Thursday, October 9, 2008

Contract Types on iPredict

When I talk to people about iPredict, I think many come away with the idea that the only kind of contract on iPredict is all-or-nothing contracts that either pay $1 or $0.

There are three kinds of contracts that can be run on iPredict, two of which currently appear on iPredict, and one we'd like to develop and add to the site soon.

The contract types are:

# Binary: these are the yes/no questions that either pay $1 or $0. The interpretation of binary contract prices is as "likelihoods" e.g. $0.51 = 51% chance of being judged true.

# Indexed: these contracts have their payout tied to an observable variable such as inflation or vote share or sales revenue. For example, iPredict is running INFL.3Q08. This contract pays 1 cent for each 0.1% of inflation that is reported for New Zealand in the third quarter of 2008 (this contract will be closing soon). So, for example, an inflation rate of 5.1% would result in the contract closing at 51 cents.
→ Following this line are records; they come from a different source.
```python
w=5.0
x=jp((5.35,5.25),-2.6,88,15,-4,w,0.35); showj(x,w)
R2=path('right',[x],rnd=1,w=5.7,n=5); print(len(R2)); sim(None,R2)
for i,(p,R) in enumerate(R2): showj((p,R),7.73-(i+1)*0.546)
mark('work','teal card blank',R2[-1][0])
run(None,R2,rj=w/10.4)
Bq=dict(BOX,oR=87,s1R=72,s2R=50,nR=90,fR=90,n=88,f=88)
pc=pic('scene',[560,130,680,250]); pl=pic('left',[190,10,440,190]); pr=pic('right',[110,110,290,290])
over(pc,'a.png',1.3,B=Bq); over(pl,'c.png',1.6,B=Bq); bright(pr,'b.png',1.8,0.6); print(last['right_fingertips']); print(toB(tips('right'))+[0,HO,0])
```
The interpretation of the contract price is the expected value of the variable being predicted e.g. a contract price of $0.51 means we expect inflation will be 5.1%.

These two contract types give us considerable flexibility. An important idea on designing a contract is having the contract's payout struct vary in a way that is compatible with the parameter being measured. One could obtain an expected value for inflation by runing 20 binary contracts asking whether inflation will be between 4.9-5.0%, 5.0-5.1%, etc. But a single indexed contract will do the same job and will almost certainly be more efficient (read: accurate). (running 20 binary contracts is useful to answer a different question: what is the distribution of beliefs about a future event).

# Conditional: these contracts pay out according to the outcome of one variable depending on some other variable being true. For example, you could define a contract that pay out 1 cent for each 1% of inflation reported in Q3 2009 given Labour leads the next government. This contract would payout $0 if National (or anybody else other than Labour) leads the next goverment.

Conditional contracts is the prediction market tool used for investigating policy questions. If we were to run another conditional contract alongside the example above, but instead conditional on National leading the next government, then an examination of the difference between the prices of the two conditional contracts - one conditional on Labour leading, the other conditional on National - can tell us what traders think about the effect of each party's policies on unemployment by this time next year.

The analysis is a bit more complicated than that, actually. The conditional market prices have to be weighted by the likelihoods that Labour or National will lead the next government. But bottom line, even with this mild complexity, we should expect some reasonable estimates to come out of these markets given enough liquidity.

But there's the rub with conditional markets. They are fine in theory, yet nobody has yet found a way to make them sufficiently attractive to traders to make those markets truly liquid. InTrade runs conditional markets, and removed all fees from trades on some of those markets in an effort to stimulate activity. It didn't work.

We at iPredict have some ideas on making conditional markets easy to understand, and we intend launching them in the coming weeks.